February is upon us, which means that Valentine’s Day is quickly approaching. Usually, this is the time of year where I stress the importance of self-love and self-confidence, and while all of that is still important, I decided to switch it up a bit. This year, I want to focus on the love that other people give to you. Let’s dive right on in!
What does it mean for someone to pour into your cup?
You may or may not have heard this phrase before of “pouring into your cup” — if you haven’t, then allow me to explain. If someone is pouring into your cup, this means they are providing you with the support and love that you need at that moment. It is so imperative to have someone in your corner, especially when you’re going through a dark time in your life, and I’m sure it feels just as good to be in someone else’s corner when they need you.
Now, there will be times when you feel like you have been pouring into someone else’s cup a lot lately, and that is perfectly fine because there will come a time when someone will be pouring into your cup more frequently. For example, when my sweet Bella passed away last August, Marlon was filling my cup as often as he could and didn’t expect anything in return. Similarly, I know that there will be some Sundays when Marlon gets the Sunday blues, and I’m ready to fill his cup with whatever he needs without expecting anything in return. Your cups may not always be filled the same amount each time because it depends on a few variables, but there should always be enough in both cups.
What does it look like when someone pours into your cup?

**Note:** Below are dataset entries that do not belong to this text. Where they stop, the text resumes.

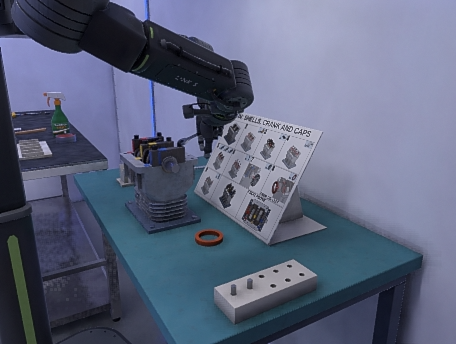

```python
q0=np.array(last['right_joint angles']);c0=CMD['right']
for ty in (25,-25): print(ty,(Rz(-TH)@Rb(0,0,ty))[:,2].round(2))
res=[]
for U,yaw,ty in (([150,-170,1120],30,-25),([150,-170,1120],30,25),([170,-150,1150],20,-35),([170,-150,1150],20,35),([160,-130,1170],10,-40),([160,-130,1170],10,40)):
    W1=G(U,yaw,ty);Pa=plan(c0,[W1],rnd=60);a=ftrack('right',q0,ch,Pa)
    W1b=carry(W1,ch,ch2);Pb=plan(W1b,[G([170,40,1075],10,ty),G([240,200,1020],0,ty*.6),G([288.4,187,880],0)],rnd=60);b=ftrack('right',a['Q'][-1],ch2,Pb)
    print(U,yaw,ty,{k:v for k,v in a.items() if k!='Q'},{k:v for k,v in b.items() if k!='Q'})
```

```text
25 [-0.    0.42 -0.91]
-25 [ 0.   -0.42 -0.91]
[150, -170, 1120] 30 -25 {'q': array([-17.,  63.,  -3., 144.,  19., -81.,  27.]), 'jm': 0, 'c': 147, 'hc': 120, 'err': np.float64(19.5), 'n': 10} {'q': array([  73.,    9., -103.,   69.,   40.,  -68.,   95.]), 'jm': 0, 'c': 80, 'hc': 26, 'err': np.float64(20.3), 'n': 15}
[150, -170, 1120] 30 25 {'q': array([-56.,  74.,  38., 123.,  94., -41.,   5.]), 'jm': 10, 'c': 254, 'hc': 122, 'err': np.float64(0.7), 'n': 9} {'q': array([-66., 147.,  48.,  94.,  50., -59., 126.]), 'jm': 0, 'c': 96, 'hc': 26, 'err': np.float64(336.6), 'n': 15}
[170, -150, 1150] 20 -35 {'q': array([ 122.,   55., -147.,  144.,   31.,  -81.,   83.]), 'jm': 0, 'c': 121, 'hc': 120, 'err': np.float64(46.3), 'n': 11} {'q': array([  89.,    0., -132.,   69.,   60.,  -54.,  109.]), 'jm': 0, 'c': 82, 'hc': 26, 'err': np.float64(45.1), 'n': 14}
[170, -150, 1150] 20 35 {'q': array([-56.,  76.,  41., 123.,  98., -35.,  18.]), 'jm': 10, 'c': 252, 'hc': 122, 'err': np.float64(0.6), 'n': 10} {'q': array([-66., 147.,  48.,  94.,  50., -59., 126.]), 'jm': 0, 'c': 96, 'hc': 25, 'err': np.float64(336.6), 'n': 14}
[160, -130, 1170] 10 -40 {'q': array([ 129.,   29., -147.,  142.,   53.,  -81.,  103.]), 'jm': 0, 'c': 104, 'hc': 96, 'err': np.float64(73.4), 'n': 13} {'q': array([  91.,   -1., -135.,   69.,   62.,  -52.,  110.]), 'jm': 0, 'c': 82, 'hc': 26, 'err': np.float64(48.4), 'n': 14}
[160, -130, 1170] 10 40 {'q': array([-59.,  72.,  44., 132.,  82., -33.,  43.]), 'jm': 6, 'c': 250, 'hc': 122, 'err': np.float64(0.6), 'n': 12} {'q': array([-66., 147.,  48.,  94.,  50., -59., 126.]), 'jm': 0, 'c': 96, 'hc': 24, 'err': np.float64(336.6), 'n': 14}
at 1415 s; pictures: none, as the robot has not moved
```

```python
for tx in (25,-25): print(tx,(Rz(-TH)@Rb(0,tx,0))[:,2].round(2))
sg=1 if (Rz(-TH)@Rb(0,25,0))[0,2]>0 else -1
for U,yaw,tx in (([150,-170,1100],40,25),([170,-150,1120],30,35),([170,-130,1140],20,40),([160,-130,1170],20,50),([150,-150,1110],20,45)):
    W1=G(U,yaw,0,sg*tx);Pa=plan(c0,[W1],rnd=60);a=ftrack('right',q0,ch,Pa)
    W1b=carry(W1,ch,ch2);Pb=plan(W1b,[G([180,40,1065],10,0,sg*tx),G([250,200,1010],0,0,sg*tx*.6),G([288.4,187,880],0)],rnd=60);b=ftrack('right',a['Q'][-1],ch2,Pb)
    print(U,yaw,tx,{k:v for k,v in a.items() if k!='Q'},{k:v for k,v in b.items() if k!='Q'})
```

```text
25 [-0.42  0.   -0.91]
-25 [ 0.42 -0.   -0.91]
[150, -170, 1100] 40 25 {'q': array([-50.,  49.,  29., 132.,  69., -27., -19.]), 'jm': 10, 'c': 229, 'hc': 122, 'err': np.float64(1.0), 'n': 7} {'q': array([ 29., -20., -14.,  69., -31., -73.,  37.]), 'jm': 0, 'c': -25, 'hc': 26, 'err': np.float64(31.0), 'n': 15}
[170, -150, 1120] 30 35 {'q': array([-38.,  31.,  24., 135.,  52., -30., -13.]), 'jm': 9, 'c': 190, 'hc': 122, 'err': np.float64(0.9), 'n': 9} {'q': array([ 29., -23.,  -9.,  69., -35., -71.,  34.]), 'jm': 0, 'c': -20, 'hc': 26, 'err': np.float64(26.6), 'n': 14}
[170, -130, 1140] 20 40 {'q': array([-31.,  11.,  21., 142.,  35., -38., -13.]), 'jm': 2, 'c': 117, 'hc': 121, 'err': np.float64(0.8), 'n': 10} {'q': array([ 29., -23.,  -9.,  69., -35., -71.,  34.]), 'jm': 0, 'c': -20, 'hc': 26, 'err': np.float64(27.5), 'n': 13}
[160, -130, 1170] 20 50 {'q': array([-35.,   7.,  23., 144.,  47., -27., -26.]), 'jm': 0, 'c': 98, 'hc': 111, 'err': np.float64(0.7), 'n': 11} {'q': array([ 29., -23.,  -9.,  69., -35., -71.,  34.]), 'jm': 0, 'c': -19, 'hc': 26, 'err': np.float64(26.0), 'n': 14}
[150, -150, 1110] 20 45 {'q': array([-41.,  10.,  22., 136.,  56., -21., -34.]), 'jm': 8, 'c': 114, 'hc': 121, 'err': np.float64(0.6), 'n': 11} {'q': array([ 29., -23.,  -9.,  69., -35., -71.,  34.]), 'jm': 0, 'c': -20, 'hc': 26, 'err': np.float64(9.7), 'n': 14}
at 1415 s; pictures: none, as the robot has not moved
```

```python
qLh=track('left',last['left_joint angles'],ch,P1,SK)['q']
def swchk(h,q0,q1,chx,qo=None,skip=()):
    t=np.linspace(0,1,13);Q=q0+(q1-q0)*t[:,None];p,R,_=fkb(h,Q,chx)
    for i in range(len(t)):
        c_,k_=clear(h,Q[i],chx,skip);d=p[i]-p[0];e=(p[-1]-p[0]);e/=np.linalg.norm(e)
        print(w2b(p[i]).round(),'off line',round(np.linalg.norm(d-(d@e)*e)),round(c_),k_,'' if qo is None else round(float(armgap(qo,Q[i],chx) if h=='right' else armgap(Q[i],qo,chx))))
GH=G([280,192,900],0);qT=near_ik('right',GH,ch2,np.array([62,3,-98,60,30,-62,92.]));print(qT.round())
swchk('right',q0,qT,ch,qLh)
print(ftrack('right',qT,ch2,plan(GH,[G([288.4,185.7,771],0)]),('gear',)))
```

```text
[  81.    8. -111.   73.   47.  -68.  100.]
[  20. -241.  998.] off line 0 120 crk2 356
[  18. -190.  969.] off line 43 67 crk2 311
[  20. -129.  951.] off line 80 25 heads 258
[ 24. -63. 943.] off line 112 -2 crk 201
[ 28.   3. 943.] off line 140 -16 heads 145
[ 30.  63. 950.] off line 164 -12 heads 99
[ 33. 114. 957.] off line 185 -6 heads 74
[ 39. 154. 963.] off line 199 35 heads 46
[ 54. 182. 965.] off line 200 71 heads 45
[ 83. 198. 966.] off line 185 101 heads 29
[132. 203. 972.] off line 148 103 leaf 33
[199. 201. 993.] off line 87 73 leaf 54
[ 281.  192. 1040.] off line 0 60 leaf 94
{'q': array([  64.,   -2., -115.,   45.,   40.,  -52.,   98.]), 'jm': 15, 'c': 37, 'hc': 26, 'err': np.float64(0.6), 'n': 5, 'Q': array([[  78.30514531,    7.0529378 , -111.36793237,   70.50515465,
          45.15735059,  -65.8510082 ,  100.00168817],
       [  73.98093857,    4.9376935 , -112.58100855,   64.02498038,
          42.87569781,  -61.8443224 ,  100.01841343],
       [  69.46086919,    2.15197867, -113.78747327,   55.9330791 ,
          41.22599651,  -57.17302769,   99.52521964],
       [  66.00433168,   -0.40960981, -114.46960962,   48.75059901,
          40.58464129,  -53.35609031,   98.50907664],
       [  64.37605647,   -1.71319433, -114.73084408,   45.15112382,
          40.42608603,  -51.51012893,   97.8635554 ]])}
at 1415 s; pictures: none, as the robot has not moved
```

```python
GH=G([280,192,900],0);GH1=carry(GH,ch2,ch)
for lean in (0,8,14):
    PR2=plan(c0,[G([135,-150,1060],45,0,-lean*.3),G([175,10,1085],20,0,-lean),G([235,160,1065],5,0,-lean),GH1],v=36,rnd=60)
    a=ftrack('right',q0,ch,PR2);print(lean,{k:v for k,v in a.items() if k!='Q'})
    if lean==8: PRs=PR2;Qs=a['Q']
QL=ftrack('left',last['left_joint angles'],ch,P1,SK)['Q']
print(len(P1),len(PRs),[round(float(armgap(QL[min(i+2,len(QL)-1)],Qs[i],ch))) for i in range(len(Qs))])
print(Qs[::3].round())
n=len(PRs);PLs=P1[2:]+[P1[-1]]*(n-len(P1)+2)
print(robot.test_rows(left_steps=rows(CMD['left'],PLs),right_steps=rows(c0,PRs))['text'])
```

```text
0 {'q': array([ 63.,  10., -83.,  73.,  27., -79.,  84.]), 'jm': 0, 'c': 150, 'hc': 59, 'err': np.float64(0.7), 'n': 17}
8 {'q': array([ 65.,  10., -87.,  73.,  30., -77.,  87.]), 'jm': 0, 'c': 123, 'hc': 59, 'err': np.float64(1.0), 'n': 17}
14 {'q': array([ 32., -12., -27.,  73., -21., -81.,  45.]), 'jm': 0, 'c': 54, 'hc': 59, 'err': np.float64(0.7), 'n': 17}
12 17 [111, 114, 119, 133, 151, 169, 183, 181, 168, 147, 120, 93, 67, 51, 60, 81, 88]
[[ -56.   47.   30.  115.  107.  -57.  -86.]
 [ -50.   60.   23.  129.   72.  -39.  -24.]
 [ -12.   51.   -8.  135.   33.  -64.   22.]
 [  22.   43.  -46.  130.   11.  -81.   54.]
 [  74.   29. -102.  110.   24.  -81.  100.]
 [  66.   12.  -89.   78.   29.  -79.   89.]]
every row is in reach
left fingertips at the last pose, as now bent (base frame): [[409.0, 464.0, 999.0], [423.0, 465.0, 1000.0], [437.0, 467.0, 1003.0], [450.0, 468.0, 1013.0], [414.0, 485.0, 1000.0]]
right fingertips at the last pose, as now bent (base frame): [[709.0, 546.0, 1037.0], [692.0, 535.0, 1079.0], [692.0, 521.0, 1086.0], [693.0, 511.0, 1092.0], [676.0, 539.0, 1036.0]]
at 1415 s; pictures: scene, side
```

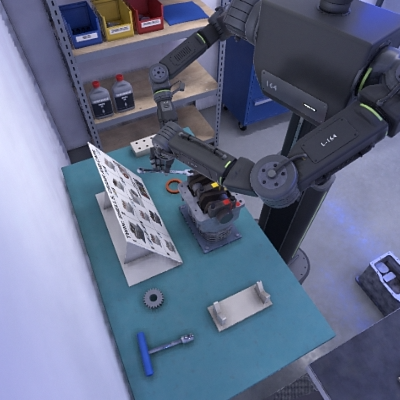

Honestly, it looks different for everyone because everyone has different needs and wants when being supported. However, I can certainly provide ways in which most people would generally like their cup to be filled:
- Celebrating your wins and accomplishments with you
- Providing encouragement and empathy in your losses and lows
- Offering a listening ear when you just need someone to talk to
- Being truthful with you even if it’s not what you want to hear
- Respecting you and your opinions even if they don’t agree
When someone pours into your cup, it means that they care about you so much that they want to be there for you and support you through the good and the bad. Unfortunately, there are some of you reading this that are thinking about how your cups have been empty for a while or that there’s a particular person in your life who never pours into you even though you pour into their cup all the time. Bottom line, if you have some people in your life who do the opposite of what I listed above, then take this as a sign from God, the universe, or whoever that it’s time for a change.
Let this year be the year that you not only love yourself but also let people into your life who will love and support you the way you deserve to be loved and supported while reevaluating your relationships with those who don’t. I’m not saying eliminate these people completely out of your life if that is not something you want to do, but I am saying that you have a choice to make.
If you find that one of your friends gets jealous and spiteful when you achieve something great, disrespects you, or is mean/rude to you for what appears to be no reason, it may be time to, at the very least, have a conversation with them about how you like your cup to be filled.
Remember, positive energy is infectious — once you surround yourself with positive people who radiate with positivity and love, it becomes easier to display the same. What people often forget is that negative energy is just as contagious — by surrounding yourself with negativity, bitterness, and hate, your heart may start to quickly absorb this energy and turn you into someone you never wanted to be.
“Surround yourself with those who won’t compete but will revel in your success and see your ascent as a reflection of their own possibilities.”